Nadie puede contra el agua. Es la fuerza de la naturaleza imponiendo su furia, haciendo alarde de su poder o reclamando simplemente su lugar. Cuando se construyeron los túneles de la 27 de Febrero, hubo voces que alertaron de que iban en la dirección incorrecta, que el agua bajaba hacia el mar y que buscaría su camino aunque se le interpusiera un muro de hormigón. Otras voces, más de 20 años después, avisan que es el cambio climático el que provocará todos los años una tragedia de estas dimensiones.
La realidad es que no se recordaba tanta agua en tan poco lapso de tiempo.

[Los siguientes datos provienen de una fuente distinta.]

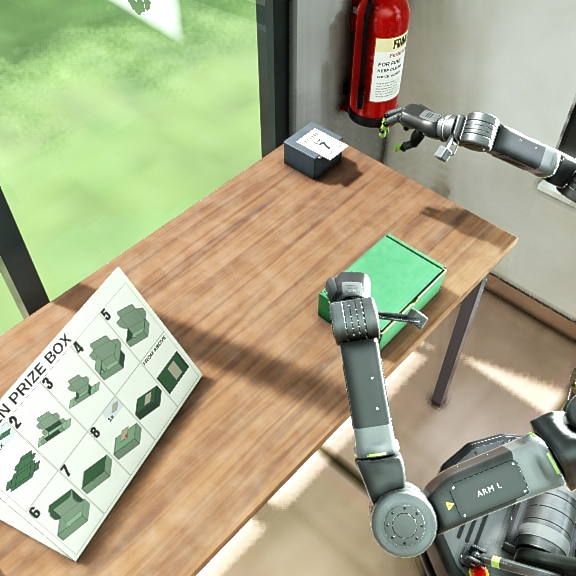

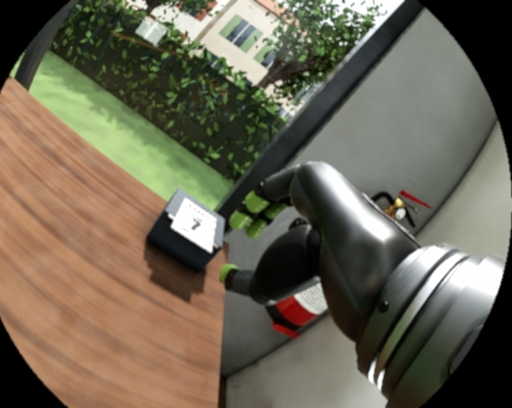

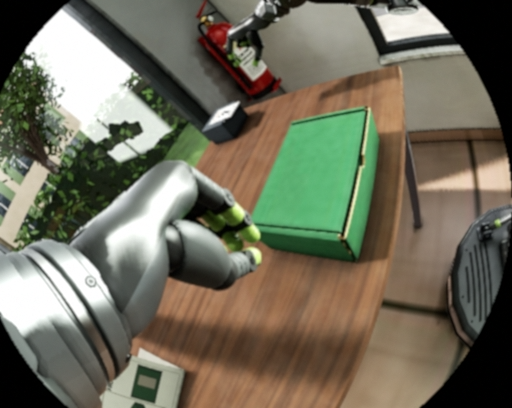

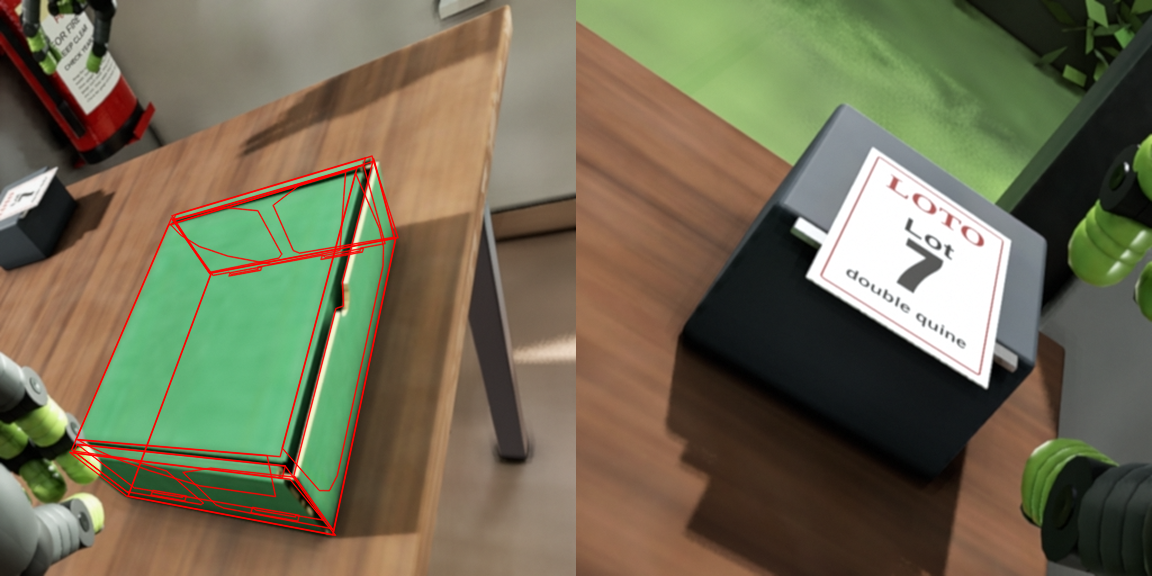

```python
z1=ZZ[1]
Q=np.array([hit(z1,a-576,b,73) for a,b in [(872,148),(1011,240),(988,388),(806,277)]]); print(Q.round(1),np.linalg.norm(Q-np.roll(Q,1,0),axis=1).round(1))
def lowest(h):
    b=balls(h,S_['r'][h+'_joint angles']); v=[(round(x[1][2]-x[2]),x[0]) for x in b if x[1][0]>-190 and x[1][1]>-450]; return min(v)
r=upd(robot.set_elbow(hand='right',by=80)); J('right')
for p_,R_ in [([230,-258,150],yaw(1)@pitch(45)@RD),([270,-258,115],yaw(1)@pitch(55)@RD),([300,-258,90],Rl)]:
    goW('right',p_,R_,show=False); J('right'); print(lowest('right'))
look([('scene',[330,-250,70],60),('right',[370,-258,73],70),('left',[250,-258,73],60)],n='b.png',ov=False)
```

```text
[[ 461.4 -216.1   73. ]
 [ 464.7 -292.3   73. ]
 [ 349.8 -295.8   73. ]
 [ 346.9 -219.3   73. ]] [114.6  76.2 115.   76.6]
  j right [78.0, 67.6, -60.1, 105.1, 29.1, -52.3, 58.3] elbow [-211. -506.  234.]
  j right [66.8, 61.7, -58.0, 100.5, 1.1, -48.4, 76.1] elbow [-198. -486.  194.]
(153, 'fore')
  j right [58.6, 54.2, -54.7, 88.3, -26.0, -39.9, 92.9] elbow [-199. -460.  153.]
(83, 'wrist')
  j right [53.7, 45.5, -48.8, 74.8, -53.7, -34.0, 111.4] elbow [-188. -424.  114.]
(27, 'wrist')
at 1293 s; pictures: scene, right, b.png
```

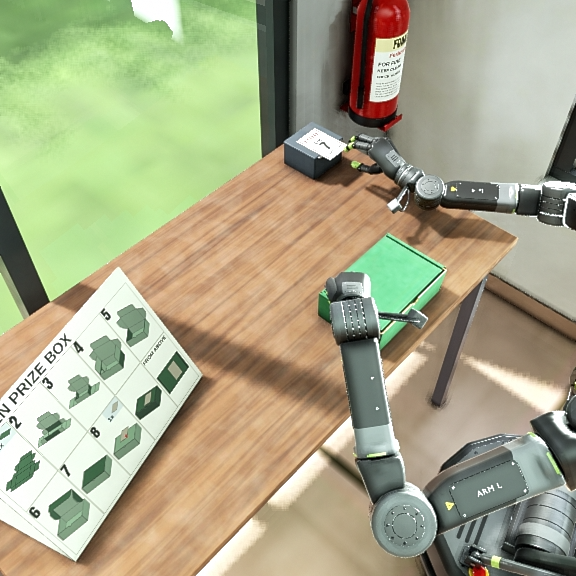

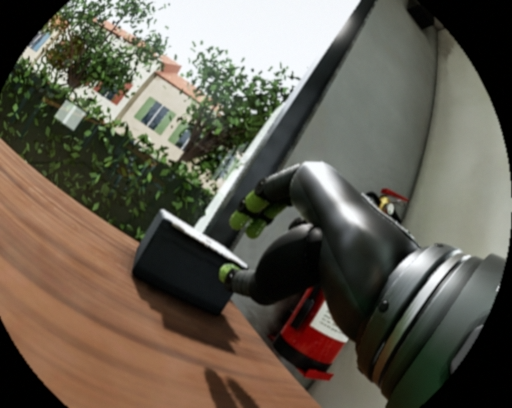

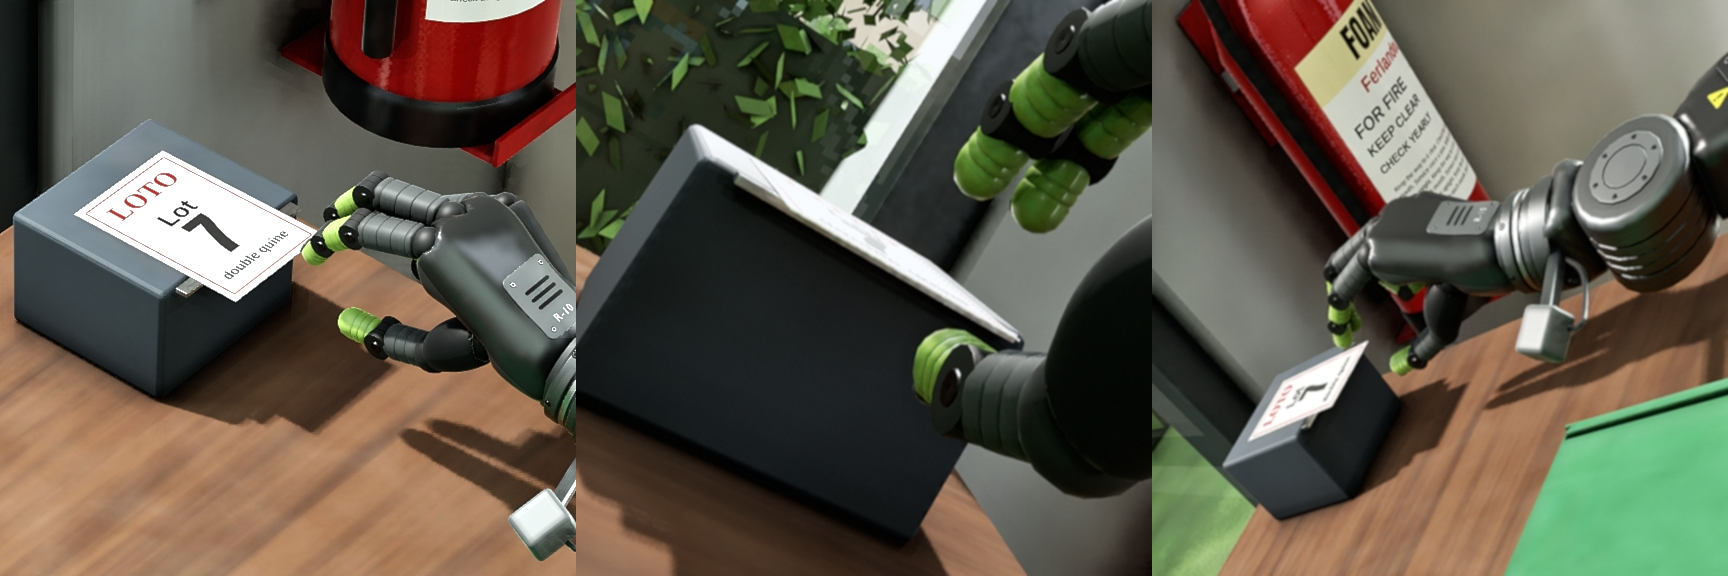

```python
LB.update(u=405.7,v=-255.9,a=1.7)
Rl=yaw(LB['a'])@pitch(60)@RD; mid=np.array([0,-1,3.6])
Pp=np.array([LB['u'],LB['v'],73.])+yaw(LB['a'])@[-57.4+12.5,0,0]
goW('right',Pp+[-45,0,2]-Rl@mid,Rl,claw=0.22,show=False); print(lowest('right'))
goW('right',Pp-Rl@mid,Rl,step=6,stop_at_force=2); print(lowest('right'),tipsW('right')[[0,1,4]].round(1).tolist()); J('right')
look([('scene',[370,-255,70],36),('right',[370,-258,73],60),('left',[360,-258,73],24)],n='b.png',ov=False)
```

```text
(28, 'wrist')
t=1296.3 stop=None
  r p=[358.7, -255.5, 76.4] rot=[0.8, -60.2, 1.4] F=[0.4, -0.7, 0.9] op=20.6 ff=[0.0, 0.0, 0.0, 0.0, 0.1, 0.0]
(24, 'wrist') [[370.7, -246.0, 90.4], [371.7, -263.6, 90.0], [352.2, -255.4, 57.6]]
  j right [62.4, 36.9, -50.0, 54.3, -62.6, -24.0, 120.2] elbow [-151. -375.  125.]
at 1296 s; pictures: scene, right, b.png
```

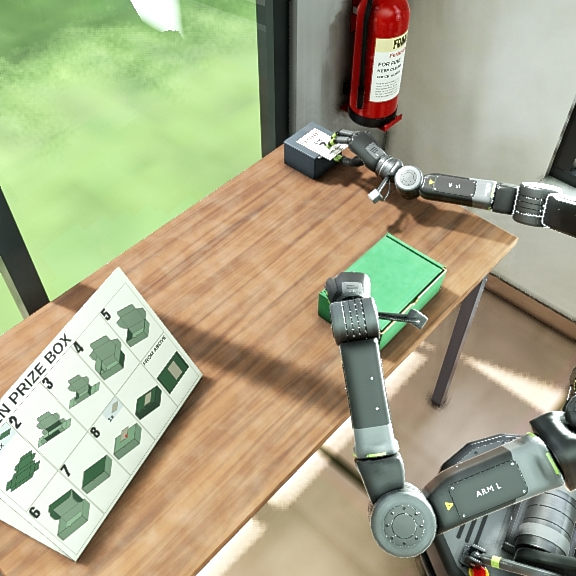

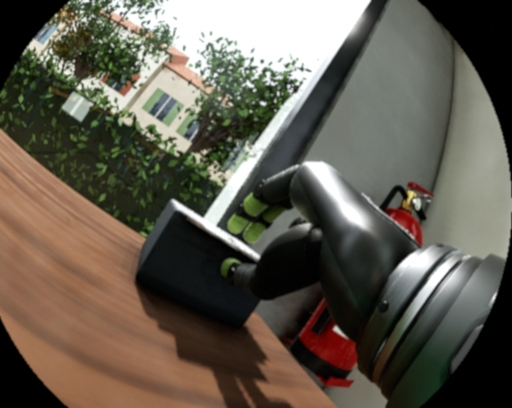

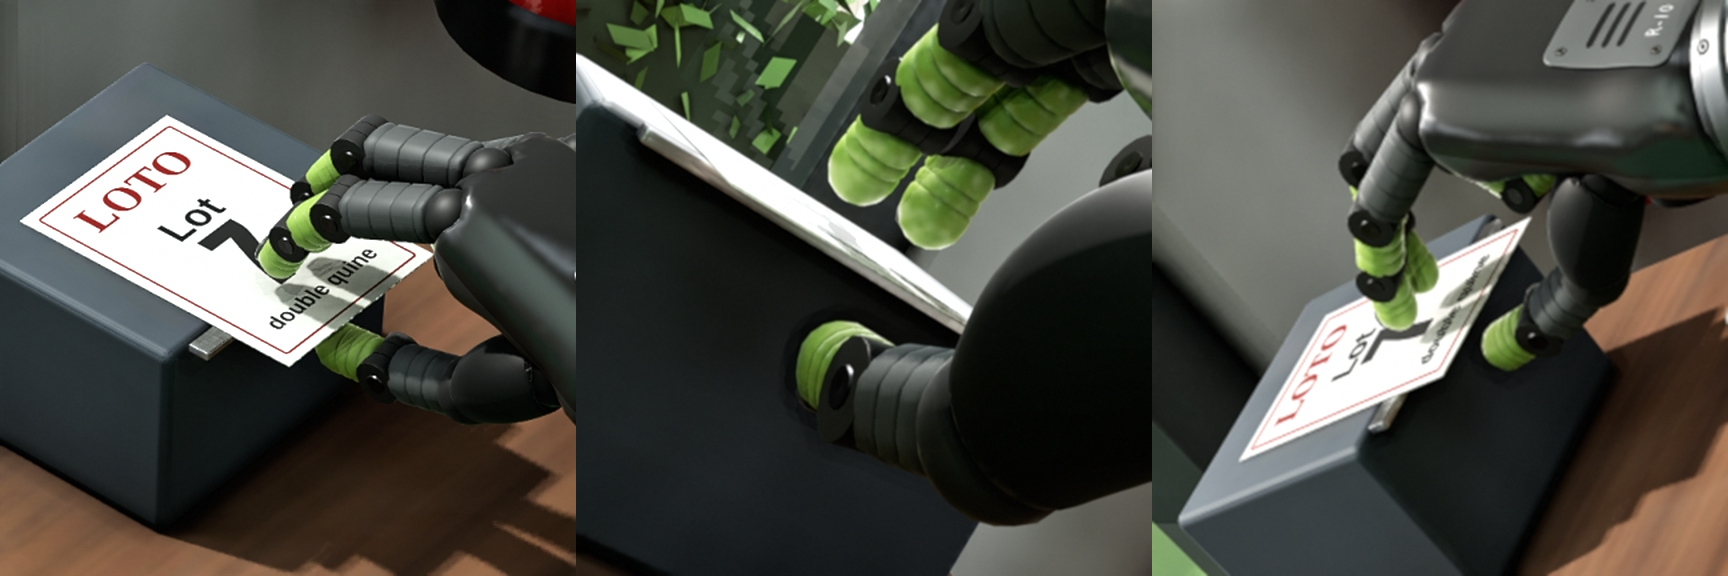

Hay historias humanas desgarradoras. Las hay también que demuestran que hay una clase especial de hombres y mujeres que se arriesgaron lo indecible por volver a su casa el sábado en la tarde y que el domingo estaban en su puesto de trabajo. Hay quien se fue de boda y lo devolvieron, como el mayor general retirado Méndez y quien, como el coronel Sosa, estaba a pie de calle ayudando a los ciudadanos a encontrar la mejor vía para salir del río en que se había convertido El Conde.
Nada ni nadie puede con el agua. Siempre buscará su antiguo cauce, por muchos años de sequía, desvíos forzados por manos humanas y obras gigantescas que la traten de dominar.
Cada ciclón, cada vaguada, desvela los vicios de construcción que obviamos rutinariamente. La falta de planeamiento urbano, los defectos en los puentes, el interminable descuido del tratamiento de la basura, la falta de educación, la inconsciencia de salir a ver las olas al malecón en los ciclones o, una novedad de este año, nadar con un trago en la mano en la inundada Plaza de la Bandera.
Un retrato de la realidad. Una bofetada de realismo.